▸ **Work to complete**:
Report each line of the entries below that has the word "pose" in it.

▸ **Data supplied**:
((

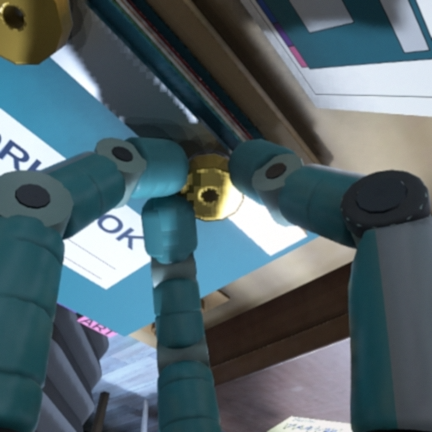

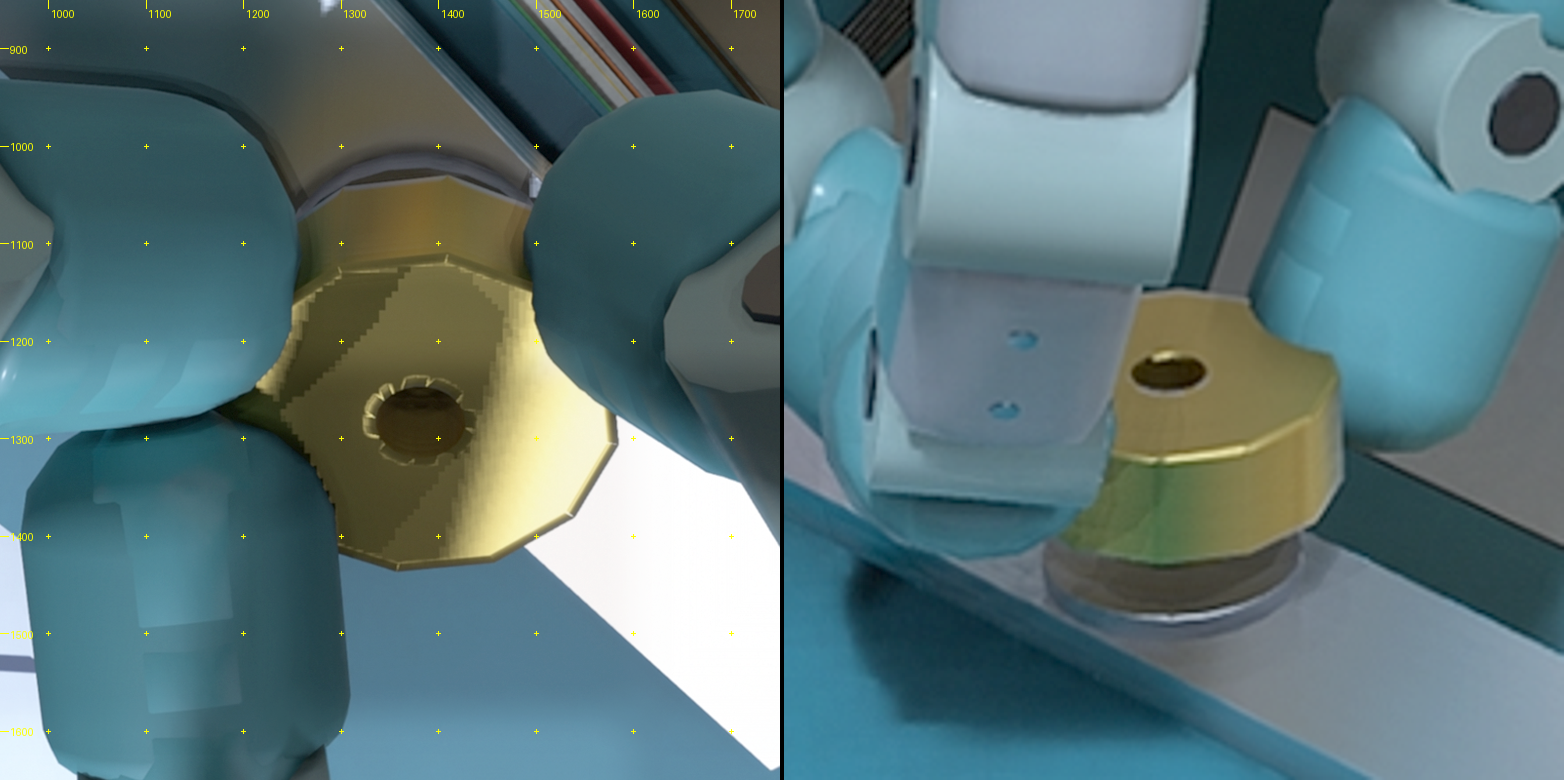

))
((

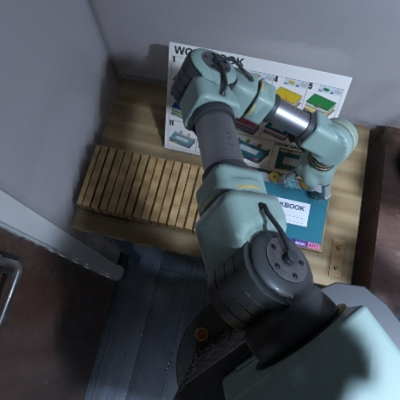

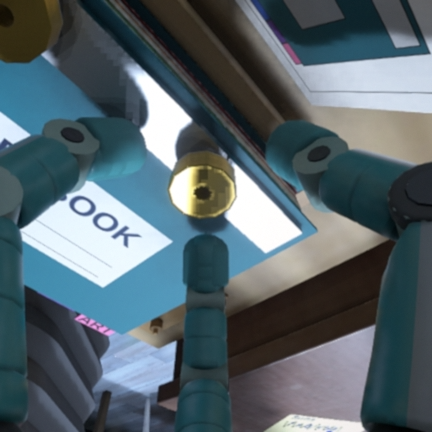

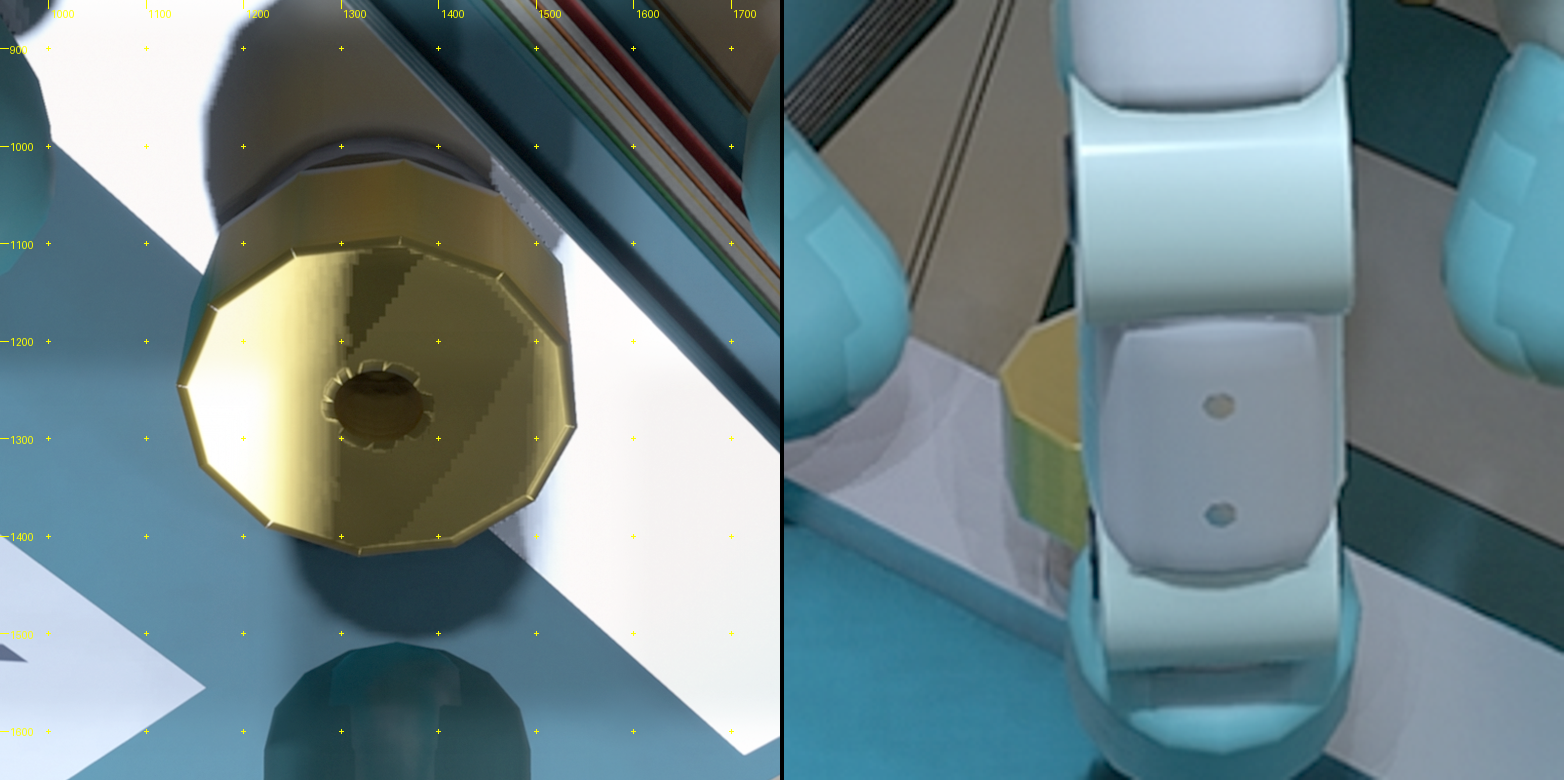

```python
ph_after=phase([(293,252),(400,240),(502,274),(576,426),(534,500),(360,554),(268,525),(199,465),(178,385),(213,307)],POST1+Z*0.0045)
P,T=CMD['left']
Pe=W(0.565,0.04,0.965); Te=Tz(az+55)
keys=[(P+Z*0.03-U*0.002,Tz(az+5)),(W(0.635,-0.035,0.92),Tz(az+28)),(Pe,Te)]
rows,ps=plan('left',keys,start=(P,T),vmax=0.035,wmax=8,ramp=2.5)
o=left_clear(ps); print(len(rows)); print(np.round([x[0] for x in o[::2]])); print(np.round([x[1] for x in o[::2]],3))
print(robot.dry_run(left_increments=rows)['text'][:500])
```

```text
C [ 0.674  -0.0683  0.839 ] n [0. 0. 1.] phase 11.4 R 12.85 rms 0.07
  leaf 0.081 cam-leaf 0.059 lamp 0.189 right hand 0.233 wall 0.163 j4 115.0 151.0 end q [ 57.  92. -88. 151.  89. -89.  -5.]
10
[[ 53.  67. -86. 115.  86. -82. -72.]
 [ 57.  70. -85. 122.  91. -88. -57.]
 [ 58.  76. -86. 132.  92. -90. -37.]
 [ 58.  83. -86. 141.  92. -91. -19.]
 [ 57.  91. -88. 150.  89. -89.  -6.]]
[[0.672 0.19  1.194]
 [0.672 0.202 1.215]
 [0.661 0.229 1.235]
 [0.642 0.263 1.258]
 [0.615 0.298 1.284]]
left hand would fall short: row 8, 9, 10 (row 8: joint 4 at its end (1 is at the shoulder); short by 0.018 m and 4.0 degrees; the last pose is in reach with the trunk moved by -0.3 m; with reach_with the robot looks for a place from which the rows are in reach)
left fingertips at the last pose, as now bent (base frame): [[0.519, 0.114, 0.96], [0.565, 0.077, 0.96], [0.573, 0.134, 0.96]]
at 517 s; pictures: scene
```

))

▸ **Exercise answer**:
left hand would fall short: row 8, 9, 10 (row 8: joint 4 at its end (1 is at the shoulder); short by 0.018 m and 4.0 degrees; the last pose is in reach with the trunk moved by -0.3 m; with reach_with the robot looks for a place from which the rows are in reach)
left fingertips at the last pose, as now bent (base frame): [[0.519, 0.114, 0.96], [0.565, 0.077, 0.96], [0.573, 0.134, 0.96]]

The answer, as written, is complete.